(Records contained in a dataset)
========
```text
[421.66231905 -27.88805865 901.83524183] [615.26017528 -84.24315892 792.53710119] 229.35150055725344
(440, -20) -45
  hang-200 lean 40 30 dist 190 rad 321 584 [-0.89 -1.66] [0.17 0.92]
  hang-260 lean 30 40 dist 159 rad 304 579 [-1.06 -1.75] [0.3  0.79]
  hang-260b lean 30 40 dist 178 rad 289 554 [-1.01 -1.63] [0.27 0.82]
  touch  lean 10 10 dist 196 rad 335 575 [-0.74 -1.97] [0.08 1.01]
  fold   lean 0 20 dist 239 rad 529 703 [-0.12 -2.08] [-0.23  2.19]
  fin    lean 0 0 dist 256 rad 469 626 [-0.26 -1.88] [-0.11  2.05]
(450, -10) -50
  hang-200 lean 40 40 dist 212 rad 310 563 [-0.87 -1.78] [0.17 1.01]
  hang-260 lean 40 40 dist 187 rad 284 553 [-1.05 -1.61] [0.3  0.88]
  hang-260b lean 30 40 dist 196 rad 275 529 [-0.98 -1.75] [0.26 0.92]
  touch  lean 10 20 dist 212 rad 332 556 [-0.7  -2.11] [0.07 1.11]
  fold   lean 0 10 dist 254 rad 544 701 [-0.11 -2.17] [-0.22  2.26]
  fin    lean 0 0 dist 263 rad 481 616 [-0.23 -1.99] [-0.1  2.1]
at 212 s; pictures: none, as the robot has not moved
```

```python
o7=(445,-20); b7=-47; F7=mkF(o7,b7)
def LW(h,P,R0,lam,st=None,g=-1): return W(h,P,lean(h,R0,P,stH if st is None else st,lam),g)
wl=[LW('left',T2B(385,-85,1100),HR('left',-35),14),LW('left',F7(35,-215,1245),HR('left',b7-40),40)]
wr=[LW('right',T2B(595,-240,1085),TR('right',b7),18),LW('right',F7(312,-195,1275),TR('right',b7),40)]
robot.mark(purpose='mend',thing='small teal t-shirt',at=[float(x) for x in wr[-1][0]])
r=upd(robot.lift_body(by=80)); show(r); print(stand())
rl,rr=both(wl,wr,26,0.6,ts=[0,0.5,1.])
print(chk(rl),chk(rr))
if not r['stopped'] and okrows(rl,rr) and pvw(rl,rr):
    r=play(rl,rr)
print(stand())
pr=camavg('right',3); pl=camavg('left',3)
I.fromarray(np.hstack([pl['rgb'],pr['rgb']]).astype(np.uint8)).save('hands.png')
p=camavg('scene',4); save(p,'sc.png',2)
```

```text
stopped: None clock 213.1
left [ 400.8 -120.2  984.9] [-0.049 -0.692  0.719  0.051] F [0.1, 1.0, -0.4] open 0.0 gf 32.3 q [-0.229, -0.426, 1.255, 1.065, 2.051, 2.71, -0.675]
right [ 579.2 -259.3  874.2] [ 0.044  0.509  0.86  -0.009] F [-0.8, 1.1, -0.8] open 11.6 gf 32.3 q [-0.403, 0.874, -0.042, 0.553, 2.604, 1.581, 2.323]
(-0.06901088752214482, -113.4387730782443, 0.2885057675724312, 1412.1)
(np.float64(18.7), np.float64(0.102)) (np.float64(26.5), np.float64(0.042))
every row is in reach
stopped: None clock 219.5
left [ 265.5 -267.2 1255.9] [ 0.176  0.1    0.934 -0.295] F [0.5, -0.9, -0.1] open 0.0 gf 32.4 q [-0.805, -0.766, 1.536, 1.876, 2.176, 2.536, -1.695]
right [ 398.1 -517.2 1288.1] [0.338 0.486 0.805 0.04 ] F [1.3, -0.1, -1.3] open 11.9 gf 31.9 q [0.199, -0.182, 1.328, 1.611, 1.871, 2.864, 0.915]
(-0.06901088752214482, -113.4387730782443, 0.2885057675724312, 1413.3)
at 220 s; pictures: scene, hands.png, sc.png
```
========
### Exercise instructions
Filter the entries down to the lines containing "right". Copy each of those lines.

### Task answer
wr=[LW('right',T2B(595,-240,1085),TR('right',b7),18),LW('right',F7(312,-195,1275),TR('right',b7),40)]
pr=camavg('right',3); pl=camavg('left',3)
right [ 579.2 -259.3  874.2] [ 0.044  0.509  0.86  -0.009] F [-0.8, 1.1, -0.8] open 11.6 gf 32.3 q [-0.403, 0.874, -0.042, 0.553, 2.604, 1.581, 2.323]
right [ 398.1 -517.2 1288.1] [0.338 0.486 0.805 0.04 ] F [1.3, -0.1, -1.3] open 11.9 gf 31.9 q [0.199, -0.182, 1.328, 1.611, 1.871, 2.864, 0.915]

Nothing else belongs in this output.